05 カーブロレの店-2

文字数 2,566文字

ガタガタガタッダザザ

 相変わらずの悪路。周りには岩肌ばかりで、草木の生えない地面。地平線に見えるのは、青と赤茶のコントラスト。時折、緑が広がる地が車窓から見えるが、直ぐに横に流れていく。

 後ろには運び終え姿を消したものに変わり、行った先の街でまた預かり届ける事になったものが多く並んでいる。この中のいくらがマルディヒエロに届くのだろうか。

「まーた外見てんのか。よく飽きないな」
「どこを見たって飽きる風景なんだから仕方ないじゃないか」
「まあ言えてる」

 あの鹿のファーリィ(獣人)の依頼から数日、ある程度依頼が溜まったという事で初仕事に行く事になった。

 何があるのだろうと喜び勇んだのはいいが、蓋を開けてみるとあら不思議。
 一日の大体は車での移動に費やし、夜の帳が降りるギリギリに街へつく。夜に休息、朝は依頼されたものを届けたり、依頼をされたりで動き回り、街を観光出来る訳でもない。

 いや、分かっていたはずだ。そもそも、俺は元の世界へ帰るためが第一目標のはず。観光気分で運び屋なんぞやっていて困るのは自分だ。
 だが運び屋など怪しげな香りに惹かれてしまっていたのだ。あるだろう?ロマンを感じてしまう事って……。

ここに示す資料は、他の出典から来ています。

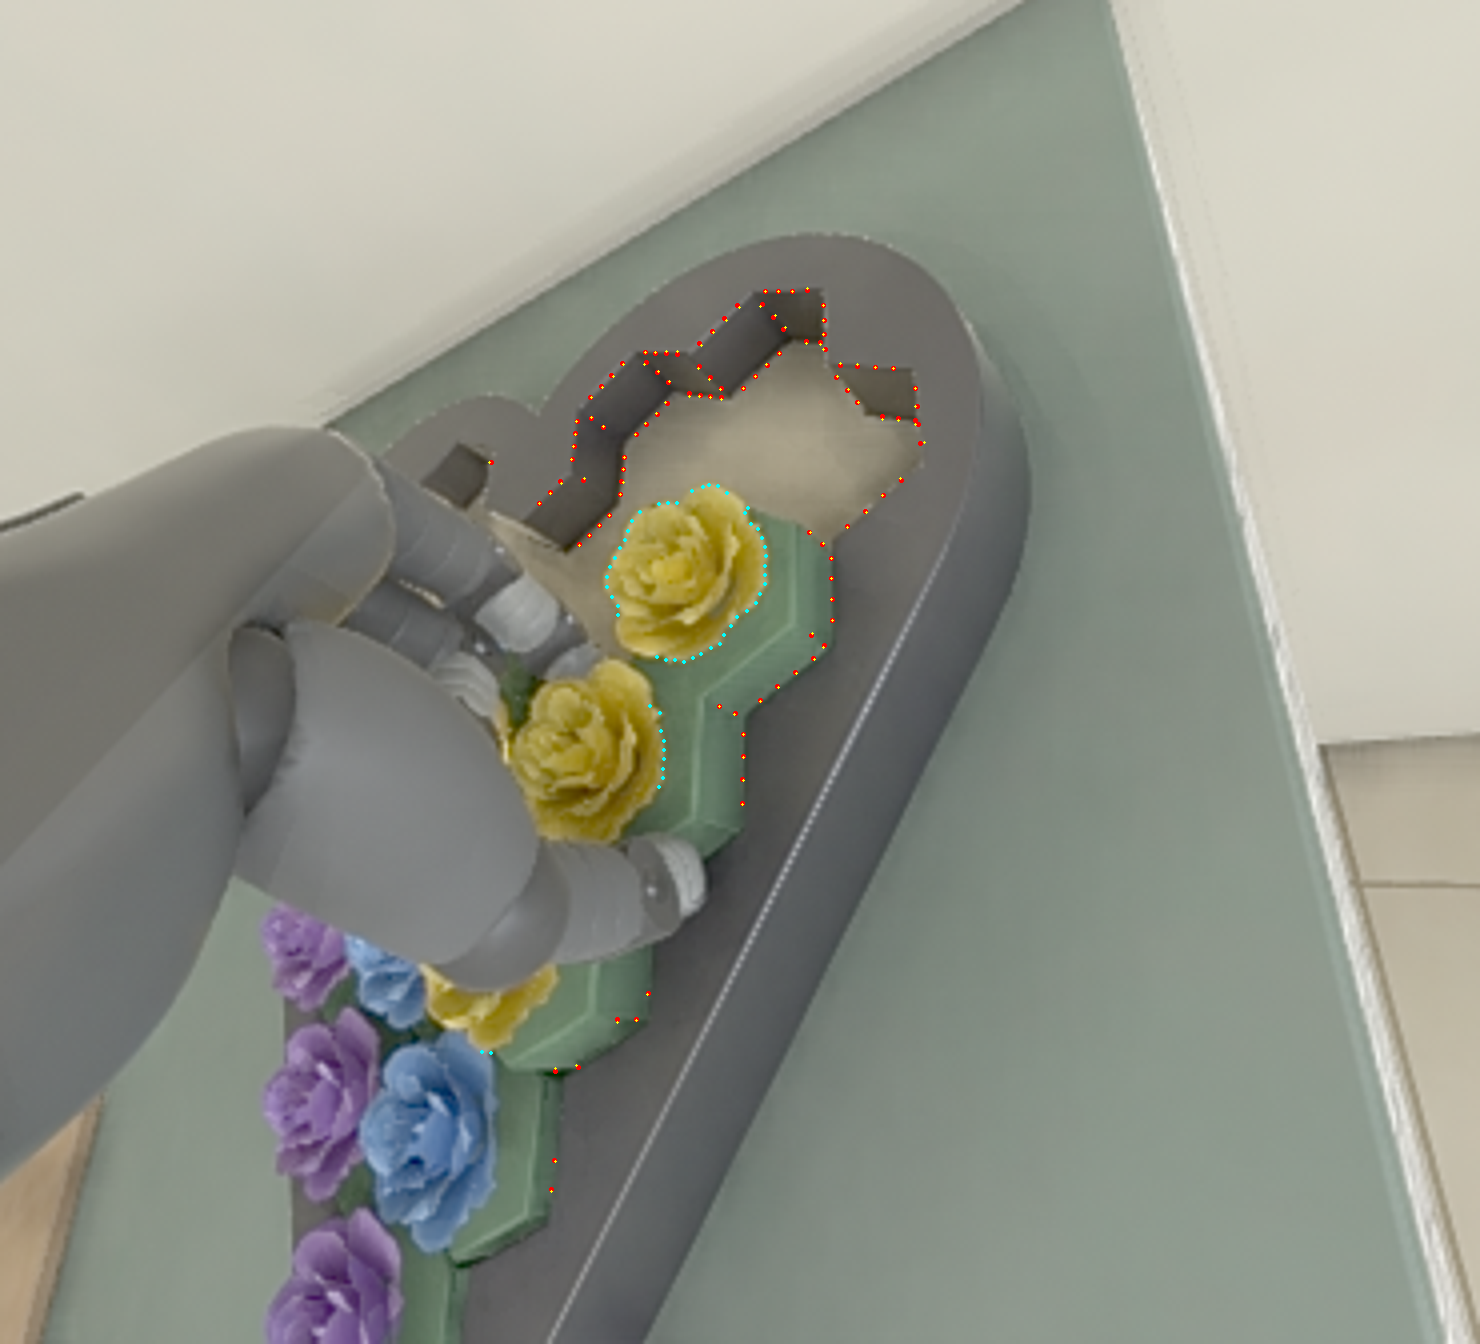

 実際は、怪しげなものを取引するでもなく、金を持っていそうな人に依頼の品を届けたり、逆に依頼を受けたり、手紙のようなものまで届けていた。なんとも平和的な運び屋である。


 ジェスラになぜ手紙のような、細々しているものまで届けるのだ。と聞くと答えは直ぐに帰ってきた。

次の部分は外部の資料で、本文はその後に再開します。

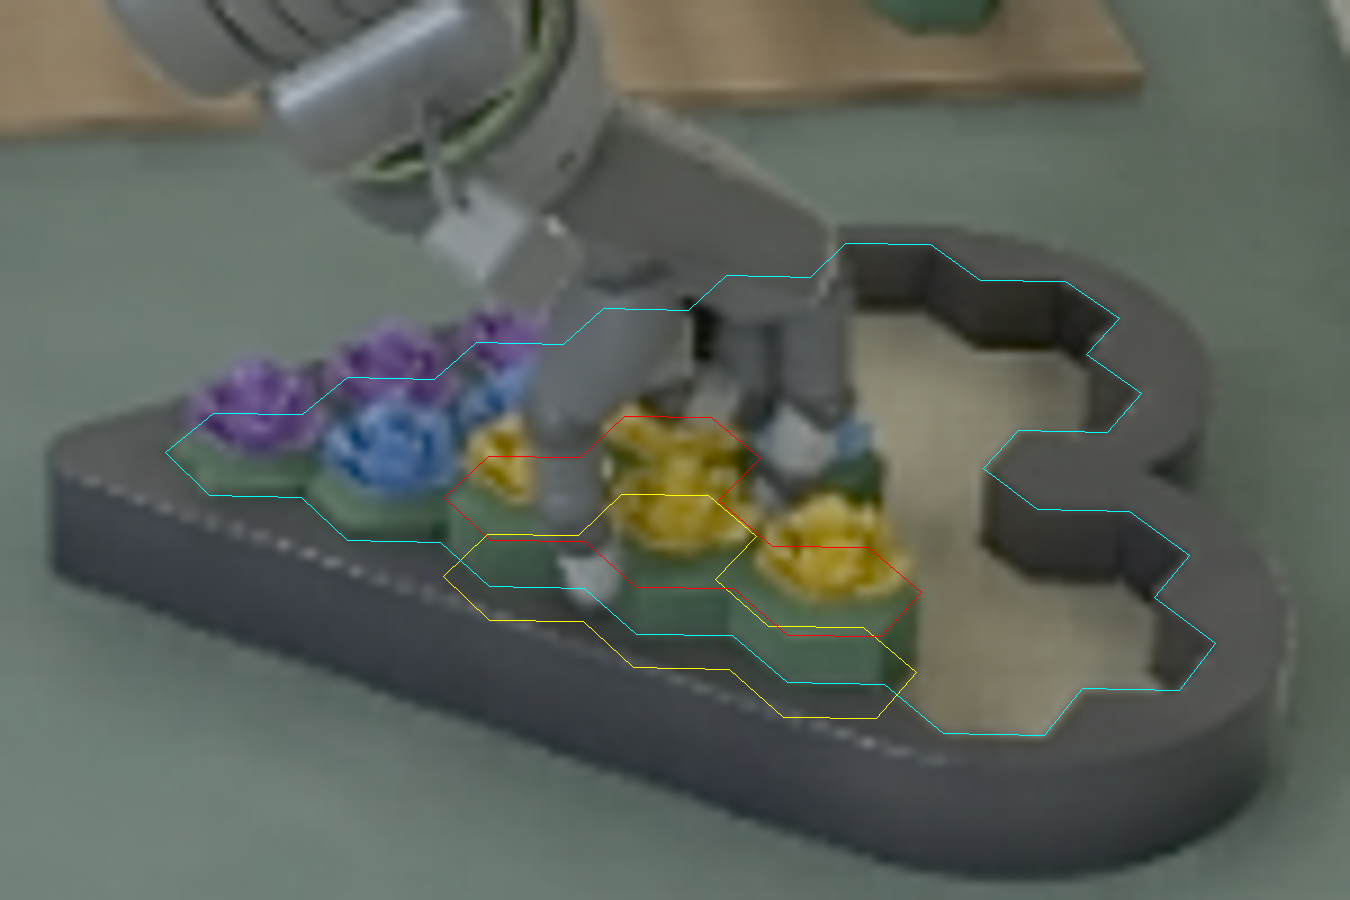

「普通の配送機関も多くあるが、たまに、カミエント(停滞したもの)や賊に襲われ、荷物が届かない場合がある。確実に届けたいのなら、腕っぷしが強くて実績がある奴に頼む」
だそうだ。カミエント(停滞したもの)とは、俺が目覚めた森で出会ったあの化け物のようなものの総称なのだそうだ。


 主に夜に活動をし始めるらしく、昼に行動する今のところ、運良く出会ってはいない。だが、少ないが昼でも遭遇する場合はあるらしく恐ろしい。
 群れでいる場合や、強い個体だと一匹でも危ないらしく、行く先の街々で築かれている隔壁は、そういったものから街を守るものなのだそうだ。

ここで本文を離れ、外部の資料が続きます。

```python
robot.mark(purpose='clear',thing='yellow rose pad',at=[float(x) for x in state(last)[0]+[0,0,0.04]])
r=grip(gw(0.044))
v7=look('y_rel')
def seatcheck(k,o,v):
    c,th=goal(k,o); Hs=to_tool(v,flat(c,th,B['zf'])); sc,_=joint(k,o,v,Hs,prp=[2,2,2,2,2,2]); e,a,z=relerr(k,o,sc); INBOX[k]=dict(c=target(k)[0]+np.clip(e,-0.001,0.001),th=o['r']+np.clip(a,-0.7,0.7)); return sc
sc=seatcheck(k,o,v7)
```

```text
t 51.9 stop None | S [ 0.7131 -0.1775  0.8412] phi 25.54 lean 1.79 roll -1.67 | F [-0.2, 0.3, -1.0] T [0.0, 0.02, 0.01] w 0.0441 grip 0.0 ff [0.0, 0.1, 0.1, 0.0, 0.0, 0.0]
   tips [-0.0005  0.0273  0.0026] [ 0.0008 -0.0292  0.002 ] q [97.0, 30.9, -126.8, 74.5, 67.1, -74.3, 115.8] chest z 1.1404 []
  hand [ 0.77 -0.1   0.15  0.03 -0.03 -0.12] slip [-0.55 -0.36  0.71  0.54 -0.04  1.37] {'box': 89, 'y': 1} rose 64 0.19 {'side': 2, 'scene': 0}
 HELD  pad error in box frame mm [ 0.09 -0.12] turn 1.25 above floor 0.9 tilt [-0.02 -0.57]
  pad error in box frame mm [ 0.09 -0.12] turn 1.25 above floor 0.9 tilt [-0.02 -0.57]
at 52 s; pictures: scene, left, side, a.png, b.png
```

 あんなグロテスクな、生き物なのかどうかもわからないものが、この地にはうじゃうじゃと蔓延っているのかと思うとゾッとする。



 いい加減、窓をよぎる風景の代わり映えのなさにも飽きてきて、少々伸びをしてみる。やはり車内で座りながら揺られっぱなしというのはどうしても疲れてしまう。エコノミー症候群になるわ。

 目を休ませながら、あーあなどと喚き足をバタつかせていると、ジェスラに頭を叩かれる。かなり手加減されており全く痛くはなかったが、何事かとジェスラを見る。

「暇人見えてきたぞ。あれがルービアプラタ、芸術に造詣深い、職人たちの街だ」

 そこには、隔壁に囲まれた街が……また隔壁かよ!いやわかるけどさ!
 毎度毎度、隔壁見せられてもコメントしづらいわ。






 こうして俺たちは鹿のファーリィから頼まれた品を受け取るために、芸術の街、ルービアプラタに着いたのだ。

 中に入ると、マルディヒエロや今まで行った街とも違う。
 マルディヒエロがどうしても基準にはなってしまうのだが、あの街は、工業街ということもあるのかも知れない、街の中も少々乱雑で、人々も活気に溢れた街だった。


 ルービアプラタはさすが美術に造詣が深いというだけあり、何処か洗練された雰囲気をしていた。
 街の建造物も無駄な装飾などなく、マルディヒエロが活気ある工業街なら、ルービアプラタはヨーロッパのおしゃれなレンガ造りの街という感じだろうか。人々もマルディヒエロほどの活気ではないが、無駄にうるさいわけでもなく、日常を送っているようだ。


 門から街を入り、道をしばらく進むこと、おそらく二十分程度だろうか。ジェスラはある一角で車を停めると俺に降りろと言い、自分も車を降りて行った。少し遅れながらも外に出ると、風を全身に感じ久々に外に出たなあと、体全体で伸びをした。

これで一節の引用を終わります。